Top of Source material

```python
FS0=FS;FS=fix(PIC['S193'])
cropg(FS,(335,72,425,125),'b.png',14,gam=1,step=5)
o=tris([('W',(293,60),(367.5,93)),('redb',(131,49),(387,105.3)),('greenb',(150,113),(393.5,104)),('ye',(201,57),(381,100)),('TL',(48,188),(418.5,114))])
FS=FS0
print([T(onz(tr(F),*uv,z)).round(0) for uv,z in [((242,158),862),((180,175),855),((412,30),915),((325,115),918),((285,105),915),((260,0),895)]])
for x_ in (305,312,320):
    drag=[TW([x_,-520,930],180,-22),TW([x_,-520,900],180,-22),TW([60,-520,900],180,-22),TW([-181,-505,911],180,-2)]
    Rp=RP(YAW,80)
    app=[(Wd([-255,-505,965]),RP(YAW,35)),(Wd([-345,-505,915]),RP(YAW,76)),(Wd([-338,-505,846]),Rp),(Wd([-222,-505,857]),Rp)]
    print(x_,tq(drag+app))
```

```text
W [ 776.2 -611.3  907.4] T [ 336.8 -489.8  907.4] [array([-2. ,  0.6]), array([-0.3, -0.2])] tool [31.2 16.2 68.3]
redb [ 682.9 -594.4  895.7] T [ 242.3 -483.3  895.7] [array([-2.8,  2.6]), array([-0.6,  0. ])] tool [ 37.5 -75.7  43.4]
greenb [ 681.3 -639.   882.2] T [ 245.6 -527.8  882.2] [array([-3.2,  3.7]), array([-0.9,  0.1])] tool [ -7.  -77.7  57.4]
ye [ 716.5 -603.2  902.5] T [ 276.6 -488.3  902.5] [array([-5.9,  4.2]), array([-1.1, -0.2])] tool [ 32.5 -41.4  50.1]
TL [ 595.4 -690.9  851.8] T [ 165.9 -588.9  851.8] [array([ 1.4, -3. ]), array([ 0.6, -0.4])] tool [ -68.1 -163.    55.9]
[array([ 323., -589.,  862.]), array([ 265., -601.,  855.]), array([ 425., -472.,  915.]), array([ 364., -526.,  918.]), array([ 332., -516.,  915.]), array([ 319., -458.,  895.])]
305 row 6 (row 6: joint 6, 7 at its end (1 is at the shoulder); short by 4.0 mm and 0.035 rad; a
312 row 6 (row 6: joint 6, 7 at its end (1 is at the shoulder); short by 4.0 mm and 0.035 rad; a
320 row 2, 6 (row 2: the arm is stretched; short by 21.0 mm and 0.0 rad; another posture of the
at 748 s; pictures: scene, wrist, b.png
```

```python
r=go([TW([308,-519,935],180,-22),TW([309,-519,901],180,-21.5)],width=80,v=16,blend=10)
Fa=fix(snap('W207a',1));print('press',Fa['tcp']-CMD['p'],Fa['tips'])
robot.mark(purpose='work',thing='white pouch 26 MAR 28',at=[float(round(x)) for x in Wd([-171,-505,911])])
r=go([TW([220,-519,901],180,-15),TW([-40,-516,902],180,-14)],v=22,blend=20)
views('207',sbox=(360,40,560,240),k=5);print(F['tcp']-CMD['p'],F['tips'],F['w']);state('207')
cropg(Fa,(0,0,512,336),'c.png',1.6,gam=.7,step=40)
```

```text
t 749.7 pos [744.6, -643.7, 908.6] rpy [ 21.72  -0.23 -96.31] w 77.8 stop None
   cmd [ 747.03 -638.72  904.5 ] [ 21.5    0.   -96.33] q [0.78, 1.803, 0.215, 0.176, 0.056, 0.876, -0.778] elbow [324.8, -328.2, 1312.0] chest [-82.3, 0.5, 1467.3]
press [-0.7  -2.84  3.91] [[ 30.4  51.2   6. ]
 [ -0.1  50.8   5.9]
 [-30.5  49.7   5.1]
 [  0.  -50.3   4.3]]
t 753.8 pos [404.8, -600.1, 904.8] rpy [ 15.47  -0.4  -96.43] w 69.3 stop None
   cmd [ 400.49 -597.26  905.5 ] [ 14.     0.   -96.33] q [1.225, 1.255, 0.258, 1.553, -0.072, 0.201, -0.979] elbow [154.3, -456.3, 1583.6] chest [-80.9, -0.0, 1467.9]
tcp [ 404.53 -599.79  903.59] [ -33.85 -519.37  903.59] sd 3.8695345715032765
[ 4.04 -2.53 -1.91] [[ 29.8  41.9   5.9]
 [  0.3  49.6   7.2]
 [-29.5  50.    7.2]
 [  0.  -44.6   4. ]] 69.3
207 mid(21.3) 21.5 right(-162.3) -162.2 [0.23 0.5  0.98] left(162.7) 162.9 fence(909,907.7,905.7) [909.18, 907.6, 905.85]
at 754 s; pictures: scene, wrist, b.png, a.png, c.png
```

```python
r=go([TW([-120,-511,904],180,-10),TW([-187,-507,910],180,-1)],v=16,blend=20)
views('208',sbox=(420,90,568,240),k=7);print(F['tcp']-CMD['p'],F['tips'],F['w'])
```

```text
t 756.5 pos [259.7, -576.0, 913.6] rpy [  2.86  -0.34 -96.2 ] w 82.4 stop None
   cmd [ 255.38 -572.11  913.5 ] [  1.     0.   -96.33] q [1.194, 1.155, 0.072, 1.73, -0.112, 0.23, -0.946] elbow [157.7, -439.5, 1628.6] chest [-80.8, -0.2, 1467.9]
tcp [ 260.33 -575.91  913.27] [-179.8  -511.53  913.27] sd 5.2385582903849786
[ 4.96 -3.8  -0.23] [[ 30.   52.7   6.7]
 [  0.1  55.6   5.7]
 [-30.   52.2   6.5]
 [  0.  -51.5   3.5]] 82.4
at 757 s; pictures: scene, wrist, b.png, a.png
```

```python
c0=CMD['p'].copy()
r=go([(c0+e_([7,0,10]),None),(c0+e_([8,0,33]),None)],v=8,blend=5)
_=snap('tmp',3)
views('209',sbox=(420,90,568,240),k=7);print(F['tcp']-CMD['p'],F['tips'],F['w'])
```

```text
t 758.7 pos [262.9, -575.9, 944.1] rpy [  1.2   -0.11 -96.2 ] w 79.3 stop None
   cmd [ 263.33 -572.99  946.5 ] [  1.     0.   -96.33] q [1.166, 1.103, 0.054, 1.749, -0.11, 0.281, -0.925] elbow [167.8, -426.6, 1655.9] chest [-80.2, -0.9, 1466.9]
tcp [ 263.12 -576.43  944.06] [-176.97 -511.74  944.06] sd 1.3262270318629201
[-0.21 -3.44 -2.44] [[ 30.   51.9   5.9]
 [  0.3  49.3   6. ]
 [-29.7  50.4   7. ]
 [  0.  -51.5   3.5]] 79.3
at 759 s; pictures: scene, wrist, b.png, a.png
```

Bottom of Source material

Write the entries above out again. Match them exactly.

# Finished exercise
```python
FS0=FS;FS=fix(PIC['S193'])
cropg(FS,(335,72,425,125),'b.png',14,gam=1,step=5)
o=tris([('W',(293,60),(367.5,93)),('redb',(131,49),(387,105.3)),('greenb',(150,113),(393.5,104)),('ye',(201,57),(381,100)),('TL',(48,188),(418.5,114))])
FS=FS0
print([T(onz(tr(F),*uv,z)).round(0) for uv,z in [((242,158),862),((180,175),855),((412,30),915),((325,115),918),((285,105),915),((260,0),895)]])
for x_ in (305,312,320):
    drag=[TW([x_,-520,930],180,-22),TW([x_,-520,900],180,-22),TW([60,-520,900],180,-22),TW([-181,-505,911],180,-2)]
    Rp=RP(YAW,80)
    app=[(Wd([-255,-505,965]),RP(YAW,35)),(Wd([-345,-505,915]),RP(YAW,76)),(Wd([-338,-505,846]),Rp),(Wd([-222,-505,857]),Rp)]
    print(x_,tq(drag+app))
```

```text
W [ 776.2 -611.3  907.4] T [ 336.8 -489.8  907.4] [array([-2. ,  0.6]), array([-0.3, -0.2])] tool [31.2 16.2 68.3]
redb [ 682.9 -594.4  895.7] T [ 242.3 -483.3  895.7] [array([-2.8,  2.6]), array([-0.6,  0. ])] tool [ 37.5 -75.7  43.4]
greenb [ 681.3 -639.   882.2] T [ 245.6 -527.8  882.2] [array([-3.2,  3.7]), array([-0.9,  0.1])] tool [ -7.  -77.7  57.4]
ye [ 716.5 -603.2  902.5] T [ 276.6 -488.3  902.5] [array([-5.9,  4.2]), array([-1.1, -0.2])] tool [ 32.5 -41.4  50.1]
TL [ 595.4 -690.9  851.8] T [ 165.9 -588.9  851.8] [array([ 1.4, -3. ]), array([ 0.6, -0.4])] tool [ -68.1 -163.    55.9]
[array([ 323., -589.,  862.]), array([ 265., -601.,  855.]), array([ 425., -472.,  915.]), array([ 364., -526.,  918.]), array([ 332., -516.,  915.]), array([ 319., -458.,  895.])]
305 row 6 (row 6: joint 6, 7 at its end (1 is at the shoulder); short by 4.0 mm and 0.035 rad; a
312 row 6 (row 6: joint 6, 7 at its end (1 is at the shoulder); short by 4.0 mm and 0.035 rad; a
320 row 2, 6 (row 2: the arm is stretched; short by 21.0 mm and 0.0 rad; another posture of the
at 748 s; pictures: scene, wrist, b.png
```

```python
r=go([TW([308,-519,935],180,-22),TW([309,-519,901],180,-21.5)],width=80,v=16,blend=10)
Fa=fix(snap('W207a',1));print('press',Fa['tcp']-CMD['p'],Fa['tips'])
robot.mark(purpose='work',thing='white pouch 26 MAR 28',at=[float(round(x)) for x in Wd([-171,-505,911])])
r=go([TW([220,-519,901],180,-15),TW([-40,-516,902],180,-14)],v=22,blend=20)
views('207',sbox=(360,40,560,240),k=5);print(F['tcp']-CMD['p'],F['tips'],F['w']);state('207')
cropg(Fa,(0,0,512,336),'c.png',1.6,gam=.7,step=40)
```

```text
t 749.7 pos [744.6, -643.7, 908.6] rpy [ 21.72  -0.23 -96.31] w 77.8 stop None
   cmd [ 747.03 -638.72  904.5 ] [ 21.5    0.   -96.33] q [0.78, 1.803, 0.215, 0.176, 0.056, 0.876, -0.778] elbow [324.8, -328.2, 1312.0] chest [-82.3, 0.5, 1467.3]
press [-0.7  -2.84  3.91] [[ 30.4  51.2   6. ]
 [ -0.1  50.8   5.9]
 [-30.5  49.7   5.1]
 [  0.  -50.3   4.3]]
t 753.8 pos [404.8, -600.1, 904.8] rpy [ 15.47  -0.4  -96.43] w 69.3 stop None
   cmd [ 400.49 -597.26  905.5 ] [ 14.     0.   -96.33] q [1.225, 1.255, 0.258, 1.553, -0.072, 0.201, -0.979] elbow [154.3, -456.3, 1583.6] chest [-80.9, -0.0, 1467.9]
tcp [ 404.53 -599.79  903.59] [ -33.85 -519.37  903.59] sd 3.8695345715032765
[ 4.04 -2.53 -1.91] [[ 29.8  41.9   5.9]
 [  0.3  49.6   7.2]
 [-29.5  50.    7.2]
 [  0.  -44.6   4. ]] 69.3
207 mid(21.3) 21.5 right(-162.3) -162.2 [0.23 0.5  0.98] left(162.7) 162.9 fence(909,907.7,905.7) [909.18, 907.6, 905.85]
at 754 s; pictures: scene, wrist, b.png, a.png, c.png
```

```python
r=go([TW([-120,-511,904],180,-10),TW([-187,-507,910],180,-1)],v=16,blend=20)
views('208',sbox=(420,90,568,240),k=7);print(F['tcp']-CMD['p'],F['tips'],F['w'])
```

```text
t 756.5 pos [259.7, -576.0, 913.6] rpy [  2.86  -0.34 -96.2 ] w 82.4 stop None
   cmd [ 255.38 -572.11  913.5 ] [  1.     0.   -96.33] q [1.194, 1.155, 0.072, 1.73, -0.112, 0.23, -0.946] elbow [157.7, -439.5, 1628.6] chest [-80.8, -0.2, 1467.9]
tcp [ 260.33 -575.91  913.27] [-179.8  -511.53  913.27] sd 5.2385582903849786
[ 4.96 -3.8  -0.23] [[ 30.   52.7   6.7]
 [  0.1  55.6   5.7]
 [-30.   52.2   6.5]
 [  0.  -51.5   3.5]] 82.4
at 757 s; pictures: scene, wrist, b.png, a.png
```

```python
c0=CMD['p'].copy()
r=go([(c0+e_([7,0,10]),None),(c0+e_([8,0,33]),None)],v=8,blend=5)
_=snap('tmp',3)
views('209',sbox=(420,90,568,240),k=7);print(F['tcp']-CMD['p'],F['tips'],F['w'])
```

```text
t 758.7 pos [262.9, -575.9, 944.1] rpy [  1.2   -0.11 -96.2 ] w 79.3 stop None
   cmd [ 263.33 -572.99  946.5 ] [  1.     0.   -96.33] q [1.166, 1.103, 0.054, 1.749, -0.11, 0.281, -0.925] elbow [167.8, -426.6, 1655.9] chest [-80.2, -0.9, 1466.9]
tcp [ 263.12 -576.43  944.06] [-176.97 -511.74  944.06] sd 1.3262270318629201
[-0.21 -3.44 -2.44] [[ 30.   51.9   5.9]
 [  0.3  49.3   6. ]
 [-29.7  50.4   7. ]
 [  0.  -51.5   3.5]] 79.3
at 759 s; pictures: scene, wrist, b.png, a.png
```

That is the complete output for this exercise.